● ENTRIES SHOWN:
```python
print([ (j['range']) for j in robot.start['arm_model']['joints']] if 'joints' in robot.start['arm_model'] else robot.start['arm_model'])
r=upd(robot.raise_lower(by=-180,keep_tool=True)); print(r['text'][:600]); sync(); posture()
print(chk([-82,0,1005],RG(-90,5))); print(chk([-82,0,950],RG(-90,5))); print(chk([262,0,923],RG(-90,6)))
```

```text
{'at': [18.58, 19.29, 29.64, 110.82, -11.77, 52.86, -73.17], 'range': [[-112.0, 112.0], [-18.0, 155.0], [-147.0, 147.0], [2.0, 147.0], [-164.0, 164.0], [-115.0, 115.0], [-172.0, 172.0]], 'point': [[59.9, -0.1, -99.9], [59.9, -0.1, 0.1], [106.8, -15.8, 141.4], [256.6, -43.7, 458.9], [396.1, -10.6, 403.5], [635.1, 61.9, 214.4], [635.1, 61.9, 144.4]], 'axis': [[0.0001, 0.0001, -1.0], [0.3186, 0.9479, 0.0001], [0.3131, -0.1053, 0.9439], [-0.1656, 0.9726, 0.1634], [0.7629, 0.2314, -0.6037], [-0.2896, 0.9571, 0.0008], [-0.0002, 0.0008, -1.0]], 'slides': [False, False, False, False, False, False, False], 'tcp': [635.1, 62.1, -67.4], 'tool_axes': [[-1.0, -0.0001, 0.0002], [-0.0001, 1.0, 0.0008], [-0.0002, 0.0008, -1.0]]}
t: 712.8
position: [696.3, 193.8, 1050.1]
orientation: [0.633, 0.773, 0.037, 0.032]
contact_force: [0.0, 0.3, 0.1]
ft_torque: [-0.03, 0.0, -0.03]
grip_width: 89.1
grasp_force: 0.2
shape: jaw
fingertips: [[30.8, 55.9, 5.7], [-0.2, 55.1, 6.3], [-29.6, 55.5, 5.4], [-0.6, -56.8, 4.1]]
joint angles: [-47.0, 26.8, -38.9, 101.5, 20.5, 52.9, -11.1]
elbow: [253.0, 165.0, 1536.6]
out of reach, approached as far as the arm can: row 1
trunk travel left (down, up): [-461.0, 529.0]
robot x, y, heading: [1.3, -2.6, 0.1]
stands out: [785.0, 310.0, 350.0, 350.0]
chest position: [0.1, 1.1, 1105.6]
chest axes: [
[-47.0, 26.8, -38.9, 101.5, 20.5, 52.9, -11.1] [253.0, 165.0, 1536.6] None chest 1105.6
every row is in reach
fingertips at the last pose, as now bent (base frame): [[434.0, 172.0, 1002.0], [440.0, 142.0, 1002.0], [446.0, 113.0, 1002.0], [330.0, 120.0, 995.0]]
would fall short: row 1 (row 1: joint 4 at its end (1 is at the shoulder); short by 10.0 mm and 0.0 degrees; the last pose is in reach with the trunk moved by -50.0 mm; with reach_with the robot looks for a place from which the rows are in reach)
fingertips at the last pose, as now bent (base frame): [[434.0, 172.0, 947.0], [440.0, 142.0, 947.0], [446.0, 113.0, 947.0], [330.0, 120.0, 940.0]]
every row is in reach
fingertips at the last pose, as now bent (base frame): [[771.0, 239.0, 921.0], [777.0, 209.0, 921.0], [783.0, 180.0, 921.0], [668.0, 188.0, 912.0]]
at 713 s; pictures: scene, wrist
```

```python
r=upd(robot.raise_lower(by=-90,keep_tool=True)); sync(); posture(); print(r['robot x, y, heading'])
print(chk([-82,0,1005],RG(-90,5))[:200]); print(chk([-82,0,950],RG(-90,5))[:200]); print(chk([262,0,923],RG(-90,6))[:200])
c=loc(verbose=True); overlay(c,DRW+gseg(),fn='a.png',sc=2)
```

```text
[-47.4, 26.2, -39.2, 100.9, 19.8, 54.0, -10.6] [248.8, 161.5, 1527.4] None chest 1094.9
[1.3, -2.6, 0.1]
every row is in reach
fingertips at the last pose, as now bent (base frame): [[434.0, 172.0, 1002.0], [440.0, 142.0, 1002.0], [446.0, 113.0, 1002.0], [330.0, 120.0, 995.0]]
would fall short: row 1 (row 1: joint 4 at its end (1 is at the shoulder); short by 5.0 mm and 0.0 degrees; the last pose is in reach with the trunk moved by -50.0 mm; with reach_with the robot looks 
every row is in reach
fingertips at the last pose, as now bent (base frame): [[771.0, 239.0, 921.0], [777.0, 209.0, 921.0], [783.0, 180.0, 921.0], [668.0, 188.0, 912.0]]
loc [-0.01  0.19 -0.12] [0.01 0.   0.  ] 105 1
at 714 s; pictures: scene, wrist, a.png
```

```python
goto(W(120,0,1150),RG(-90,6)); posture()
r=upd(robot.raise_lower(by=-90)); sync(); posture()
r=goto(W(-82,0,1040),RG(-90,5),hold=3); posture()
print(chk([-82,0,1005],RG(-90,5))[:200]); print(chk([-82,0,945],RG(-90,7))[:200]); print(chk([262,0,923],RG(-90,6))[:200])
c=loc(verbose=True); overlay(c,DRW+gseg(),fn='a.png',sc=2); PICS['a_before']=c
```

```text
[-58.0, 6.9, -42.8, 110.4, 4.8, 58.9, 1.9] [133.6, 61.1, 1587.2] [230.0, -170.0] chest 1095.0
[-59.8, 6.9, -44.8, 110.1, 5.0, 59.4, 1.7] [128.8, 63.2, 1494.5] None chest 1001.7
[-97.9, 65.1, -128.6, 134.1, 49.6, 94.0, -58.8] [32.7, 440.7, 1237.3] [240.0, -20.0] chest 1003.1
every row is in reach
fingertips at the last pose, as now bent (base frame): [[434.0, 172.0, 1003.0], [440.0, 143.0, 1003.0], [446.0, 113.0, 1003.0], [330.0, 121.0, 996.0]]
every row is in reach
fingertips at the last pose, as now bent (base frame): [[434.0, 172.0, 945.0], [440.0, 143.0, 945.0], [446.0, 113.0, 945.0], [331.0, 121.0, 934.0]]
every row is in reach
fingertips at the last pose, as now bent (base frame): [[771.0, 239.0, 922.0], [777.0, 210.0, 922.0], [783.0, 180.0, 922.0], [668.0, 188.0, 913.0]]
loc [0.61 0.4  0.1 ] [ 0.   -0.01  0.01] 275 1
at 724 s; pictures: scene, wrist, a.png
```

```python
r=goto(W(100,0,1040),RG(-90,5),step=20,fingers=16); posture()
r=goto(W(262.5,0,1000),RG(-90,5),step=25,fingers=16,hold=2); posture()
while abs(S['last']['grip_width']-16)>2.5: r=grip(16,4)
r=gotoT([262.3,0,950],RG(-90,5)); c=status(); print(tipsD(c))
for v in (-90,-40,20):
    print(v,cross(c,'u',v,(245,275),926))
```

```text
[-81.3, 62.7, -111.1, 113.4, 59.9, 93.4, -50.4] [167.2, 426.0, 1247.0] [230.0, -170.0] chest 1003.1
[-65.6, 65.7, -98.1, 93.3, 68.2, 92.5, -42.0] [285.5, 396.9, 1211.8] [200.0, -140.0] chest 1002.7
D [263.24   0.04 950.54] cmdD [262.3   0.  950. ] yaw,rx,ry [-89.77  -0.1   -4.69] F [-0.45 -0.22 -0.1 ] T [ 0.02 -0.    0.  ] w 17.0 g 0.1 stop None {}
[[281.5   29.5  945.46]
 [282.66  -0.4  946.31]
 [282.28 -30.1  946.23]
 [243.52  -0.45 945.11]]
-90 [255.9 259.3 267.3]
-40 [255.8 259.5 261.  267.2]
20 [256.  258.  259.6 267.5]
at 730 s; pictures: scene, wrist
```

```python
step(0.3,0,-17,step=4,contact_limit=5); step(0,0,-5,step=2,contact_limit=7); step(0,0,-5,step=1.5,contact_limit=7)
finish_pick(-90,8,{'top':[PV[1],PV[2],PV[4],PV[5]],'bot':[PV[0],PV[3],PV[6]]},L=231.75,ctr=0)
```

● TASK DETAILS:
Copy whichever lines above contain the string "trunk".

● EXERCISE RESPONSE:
trunk travel left (down, up): [-461.0, 529.0]
would fall short: row 1 (row 1: joint 4 at its end (1 is at the shoulder); short by 10.0 mm and 0.0 degrees; the last pose is in reach with the trunk moved by -50.0 mm; with reach_with the robot looks for a place from which the rows are in reach)
would fall short: row 1 (row 1: joint 4 at its end (1 is at the shoulder); short by 5.0 mm and 0.0 degrees; the last pose is in reach with the trunk moved by -50.0 mm; with reach_with the robot looks 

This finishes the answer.